Un imam influent interpellé à Ouagadougou après des prises de parole critiques envers le régime
L’imam sunnite Mohamad Ishaq Kindo, figure religieuse reconnue du Burkina Faso, a été arrêté mardi à Ouagadougou par des forces de sécurité encagoulées. Cette interpellation, survenue à la veille de la fête de l’Aïd, a immédiatement suscité des tensions dans la capitale burkinabè. Plusieurs témoins rapportent des blessés lors de l’opération, tandis que la destination de l’imam reste à ce jour inconnue.
Une arrestation controversée en pleine période de fête religieuse
Selon des proches et la Fédération des associations islamiques du Burkina, l’interpellation de l’imam Mohamad Ishaq Kindo a été menée par des policiers et militaires en tenue civile. L’opération, réalisée en présence de fidèles réunis à l’occasion de l’Aïd, a provoqué des heurts et des échanges tendus entre les forces de l’ordre et les manifestants présents sur place. Plusieurs personnes auraient été blessées lors de cette intervention.
Un prêche qui a déclenché une crise politique
Deux jours avant son arrestation, un enregistrement audio de l’imam Mohamad Ishaq Kindo avait circulé massivement sur les réseaux sociaux. Dans ce message, il critiquait ouvertement un projet de loi adopté en mars dernier encadrant les libertés religieuses au Burkina Faso.

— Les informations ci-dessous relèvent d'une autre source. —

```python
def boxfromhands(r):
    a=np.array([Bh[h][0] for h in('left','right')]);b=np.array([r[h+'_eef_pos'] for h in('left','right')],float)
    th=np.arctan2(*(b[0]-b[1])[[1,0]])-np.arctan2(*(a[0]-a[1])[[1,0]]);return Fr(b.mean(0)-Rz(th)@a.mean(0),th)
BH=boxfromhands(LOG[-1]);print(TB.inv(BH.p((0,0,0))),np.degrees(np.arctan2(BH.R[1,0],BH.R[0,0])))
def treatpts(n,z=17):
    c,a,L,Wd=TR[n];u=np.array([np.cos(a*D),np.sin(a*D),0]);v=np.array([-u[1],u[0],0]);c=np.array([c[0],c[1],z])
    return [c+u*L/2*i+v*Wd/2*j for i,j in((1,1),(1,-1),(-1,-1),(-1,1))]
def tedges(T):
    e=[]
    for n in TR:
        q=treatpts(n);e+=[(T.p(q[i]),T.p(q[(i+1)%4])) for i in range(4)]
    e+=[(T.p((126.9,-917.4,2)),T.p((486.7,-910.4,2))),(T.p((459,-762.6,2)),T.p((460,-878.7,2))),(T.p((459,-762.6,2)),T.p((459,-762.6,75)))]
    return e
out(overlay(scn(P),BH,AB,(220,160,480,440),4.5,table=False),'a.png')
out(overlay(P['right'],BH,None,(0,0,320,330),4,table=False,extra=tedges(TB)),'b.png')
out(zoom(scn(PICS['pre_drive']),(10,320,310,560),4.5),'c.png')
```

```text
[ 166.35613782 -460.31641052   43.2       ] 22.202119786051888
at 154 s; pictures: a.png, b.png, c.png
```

Le religieux mettait en garde les autorités contre toute tentative d’interdire les prières dans les espaces publics et appelait à une plus grande réflexion sur « la portée des décisions politiques avant leur mise en œuvre ».
Cette prise de position a immédiatement alimenté les débats sur la gestion des libertés religieuses dans un contexte de régime militaire. La Fédération des associations islamiques du Burkina a réagi en qualifiant cette arrestation de « disproportionnée » et a appelé au respect des droits fondamentaux.
Des manifestations rapidement dispersées par les forces de l’ordre
Quelques heures après l’interpellation, des centaines de personnes se sont rassemblées dans les rues de Ouagadougou pour exiger la libération de l’imam Kindo. Selon des observateurs présents sur place, les forces de sécurité ont dispersé la foule à l’aide de gaz lacrymogène, provoquant un mouvement de repli des manifestants. La Fédération des associations islamiques du Burkina a appelé les fidèles à conserver leur calme et à éviter toute escalade violente, insistant sur la nécessité de « rester sereins et disciplinés ».
L’arrestation de cet imam influent et les réactions qu’elle a suscitées illustrent les tensions persistantes entre le pouvoir en place et certaines franges de la société civile burkinabè, notamment autour des questions de liberté religieuse et de contrôle de l’espace public.